Sellers sell where buyers go. Unfortunately, Amazon today represents a very-very large portion of online sales. And if you don't sell there, you lose. And convenience (I think? I don't think it is a place to find a best price anymore) looks like it takes over concerns over small business.


Maybe so but the customer is king and if more customers move away then maybe sellers will move as well.


You can bet sellers will move where customers go. Unfortunately, that is not happening, and if anything, during that virus time, Amazon appears to increase its positions (another interesting topic to discuss, btw).


Can you even speak to Amazon on the phone?

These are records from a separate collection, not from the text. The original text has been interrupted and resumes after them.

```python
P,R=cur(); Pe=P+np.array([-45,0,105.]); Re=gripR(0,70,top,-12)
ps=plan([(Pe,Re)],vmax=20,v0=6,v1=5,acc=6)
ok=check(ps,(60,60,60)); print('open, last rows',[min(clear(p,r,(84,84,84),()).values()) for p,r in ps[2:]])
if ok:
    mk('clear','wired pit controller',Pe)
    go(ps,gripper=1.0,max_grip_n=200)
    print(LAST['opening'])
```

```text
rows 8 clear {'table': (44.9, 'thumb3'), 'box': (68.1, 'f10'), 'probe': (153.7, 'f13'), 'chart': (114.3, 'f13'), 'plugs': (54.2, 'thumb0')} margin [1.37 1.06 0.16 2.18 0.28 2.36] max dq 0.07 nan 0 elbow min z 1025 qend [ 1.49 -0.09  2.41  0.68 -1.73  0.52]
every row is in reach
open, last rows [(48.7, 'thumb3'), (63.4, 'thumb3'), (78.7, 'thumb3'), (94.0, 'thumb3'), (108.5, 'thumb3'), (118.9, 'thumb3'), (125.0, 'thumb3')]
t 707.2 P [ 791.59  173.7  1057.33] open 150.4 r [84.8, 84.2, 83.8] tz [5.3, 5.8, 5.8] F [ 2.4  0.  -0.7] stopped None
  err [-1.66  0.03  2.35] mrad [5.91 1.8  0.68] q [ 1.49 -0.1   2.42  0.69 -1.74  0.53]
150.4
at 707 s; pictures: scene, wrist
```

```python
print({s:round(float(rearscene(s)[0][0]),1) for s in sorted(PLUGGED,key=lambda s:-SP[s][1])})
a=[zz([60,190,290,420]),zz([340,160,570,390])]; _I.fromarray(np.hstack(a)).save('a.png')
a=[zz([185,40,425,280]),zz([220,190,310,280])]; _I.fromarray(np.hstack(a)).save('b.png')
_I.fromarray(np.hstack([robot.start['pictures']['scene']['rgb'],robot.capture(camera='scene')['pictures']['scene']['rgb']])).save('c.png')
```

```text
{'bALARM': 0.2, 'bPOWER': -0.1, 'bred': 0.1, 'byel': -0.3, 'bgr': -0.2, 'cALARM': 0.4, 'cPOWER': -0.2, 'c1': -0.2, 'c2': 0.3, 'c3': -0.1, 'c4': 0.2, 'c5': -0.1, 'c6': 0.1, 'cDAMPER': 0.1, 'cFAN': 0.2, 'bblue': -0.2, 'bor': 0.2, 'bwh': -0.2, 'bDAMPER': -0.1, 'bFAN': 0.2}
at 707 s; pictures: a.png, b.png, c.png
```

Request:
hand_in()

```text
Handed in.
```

In theory - yes, in practice, you speak with someone who has no authority and appears to be there solely for the purposes to be not helpful enough for seller to give up. Only once I was able to reach someone who was able to make a decision (which was made quickly, but I doubt I can repeat that when I need it again)

EDIT: also when escalating (because their first layer of reps defense can not resolve the issue) and requesting a call, I got a very specific "we do not have capacity to call you".


All the FAANGT's desperately need MORE competition


They'll get it as that acronym grows longer...


Ha! FAANGTY


Wait, this merchant sells $1MM/month and his business has no LOC (line of credit)? No lawyers? Something's not right here.


The OP explains in the thread that their lawyer is already involved. I would guess that very few businesses in retail can float 100% of their costs with no income for weeks/months.


$1M/month with low margins won’t get you a $4.5m LOC in the best of times let alone a pandemic.


I am pretty sure they have LOC. I am also pretty sure that said LOC can be easily exceeded in a situations as the one originally described.